今日でも数えきれないほどの信仰の証人がいます。しかしながら彼らは世間に知られていなかったり忘れられたりしています。もっと心を奪うような他の出来事に心を奪われて誰も気づかないのです。しばしば、神だけがご存じです。彼らは日々の不自由さを五大陸の至るところで耐え忍んでいます。

宗教的共同体がもはや正当と認められていないために、内密に(非合法に)しか会えない状態を強いられている信者のことを話しています。教会や公的会合で聖なる司牧を行うことを許されていない司教、司祭、修道者のことを考えています。

自分の召命に従うために神学校や宗教的形成の場に入ることを妨げられている、寛大な若者のことを話しています。…自分たちの信仰に沿った教育を子どもたちが受けることが保証されない両親のことを話しています。
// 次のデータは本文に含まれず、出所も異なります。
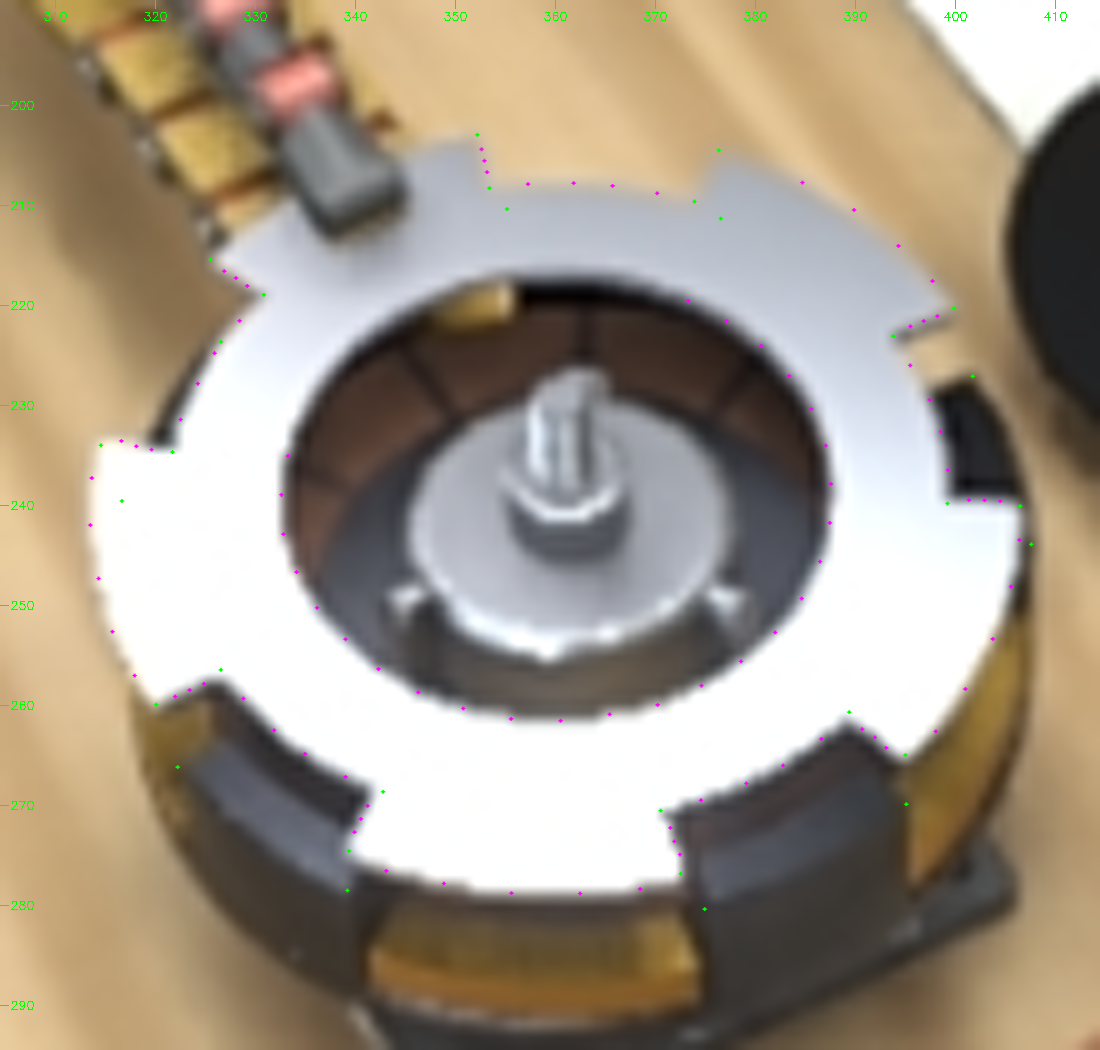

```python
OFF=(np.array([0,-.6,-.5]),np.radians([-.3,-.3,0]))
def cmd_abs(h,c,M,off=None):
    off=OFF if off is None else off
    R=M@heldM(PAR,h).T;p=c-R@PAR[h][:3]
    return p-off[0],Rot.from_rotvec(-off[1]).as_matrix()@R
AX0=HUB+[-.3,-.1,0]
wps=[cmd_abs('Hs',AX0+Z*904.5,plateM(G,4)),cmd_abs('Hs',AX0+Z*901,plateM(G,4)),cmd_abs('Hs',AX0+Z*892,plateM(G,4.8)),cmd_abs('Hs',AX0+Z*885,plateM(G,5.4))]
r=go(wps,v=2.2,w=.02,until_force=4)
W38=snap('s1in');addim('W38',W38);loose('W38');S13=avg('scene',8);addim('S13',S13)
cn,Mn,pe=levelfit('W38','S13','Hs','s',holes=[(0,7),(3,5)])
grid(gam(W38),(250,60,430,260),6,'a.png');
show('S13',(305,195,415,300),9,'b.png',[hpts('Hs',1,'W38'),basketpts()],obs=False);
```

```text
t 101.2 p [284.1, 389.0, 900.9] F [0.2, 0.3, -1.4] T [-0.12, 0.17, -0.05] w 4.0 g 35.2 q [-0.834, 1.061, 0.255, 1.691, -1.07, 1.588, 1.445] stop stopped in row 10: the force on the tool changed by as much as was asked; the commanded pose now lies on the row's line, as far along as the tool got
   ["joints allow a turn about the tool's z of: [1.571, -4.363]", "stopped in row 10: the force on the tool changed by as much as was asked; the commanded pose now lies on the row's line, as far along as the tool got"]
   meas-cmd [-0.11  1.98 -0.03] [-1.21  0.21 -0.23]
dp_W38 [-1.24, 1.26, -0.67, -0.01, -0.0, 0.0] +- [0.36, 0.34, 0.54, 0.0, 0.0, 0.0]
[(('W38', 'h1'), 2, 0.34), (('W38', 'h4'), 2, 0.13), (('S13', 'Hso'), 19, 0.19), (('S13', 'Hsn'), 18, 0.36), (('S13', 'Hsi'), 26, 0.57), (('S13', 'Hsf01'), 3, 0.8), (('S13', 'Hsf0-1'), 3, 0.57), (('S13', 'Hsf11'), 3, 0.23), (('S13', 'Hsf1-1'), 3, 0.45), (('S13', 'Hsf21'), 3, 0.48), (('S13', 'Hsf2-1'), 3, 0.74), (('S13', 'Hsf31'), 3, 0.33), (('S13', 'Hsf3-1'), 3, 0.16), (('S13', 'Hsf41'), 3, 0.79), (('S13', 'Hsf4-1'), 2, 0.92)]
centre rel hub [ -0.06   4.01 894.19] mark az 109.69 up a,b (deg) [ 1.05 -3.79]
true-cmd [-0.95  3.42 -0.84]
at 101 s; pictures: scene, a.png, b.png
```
「私たちは、手仕事や知的仕事のあらゆる専門職から選り抜かれた男女のことを話しています。彼らは信仰を公言することで学業を続け、それに釣り合う輝かしい未来の仕事を奪われるという危険に直面しているのです」

けれども、神は大多数のキリスト者には、信仰を証しするために血を流すことを願ってはいません。しかし、神はキリストを伝えることが困難で、しかも相反している環境で、生活と言葉をとおして信仰を宣言する英雄的な堅固さをすべての人に願っておられます。どのような環境の中で生活していようと、世間の真っ只中でキリスト教的徳を十分に実行することを彼らに頼んでおられます。これは大多数のキリスト者が歩まなければならない道です。キリスト信者は日々の義務と状況の中で英雄的に生きることによって自分を聖化しなければなりません。今日のキリスト者は特に剛毅の徳を必要とします。この徳は人間的にもかなり魅力がありますし、今日、物質主義的な考え方を持つ多くの人々には絶対必要なものです。物質主義的な考えは、安楽を重視し、犠牲、自己放棄つまり生贄(いけにえ)になることを恐れる精神です。徳にかなったすべての行いには勇気、剛毅の行いが含まれます。それがなければ神に忠実であることができません。
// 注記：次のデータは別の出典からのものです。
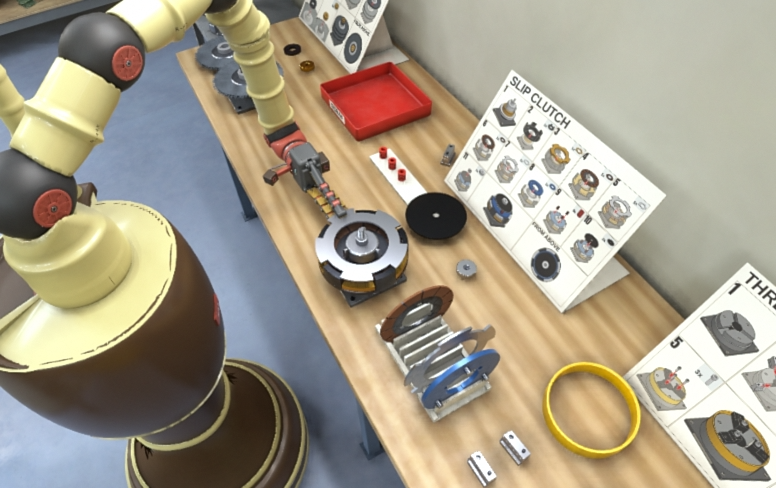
聖トマスは、この徳は2種類の行いに表されると教えています。困難や危険が予想できても躊躇(ためら)うことなく善を行うことと、悪や困難に抵抗し、悲しみに陥らないこと、落胆しないよう、抵抗することです。第一の場合、勇気と大胆が固有な行いとなり、第二の場合は、忍耐と堅忍です。私たちには毎日これらの徳を実行するための多くの機会があります。気分に打ち勝つことは、その一つです。もう一つは役に立たない不平を避けることです。疲れたときにがまんして仕事をやり通すこと、微笑むことが難しい時に微笑むこともそうです。必要な時に人を正すこと、時間どおりに仕事を始めること、どれも簡単ではありません。親戚や友人への使徒職をやり通すこと、このことでさえ、決意はもちろんある種の勇気を必要とします。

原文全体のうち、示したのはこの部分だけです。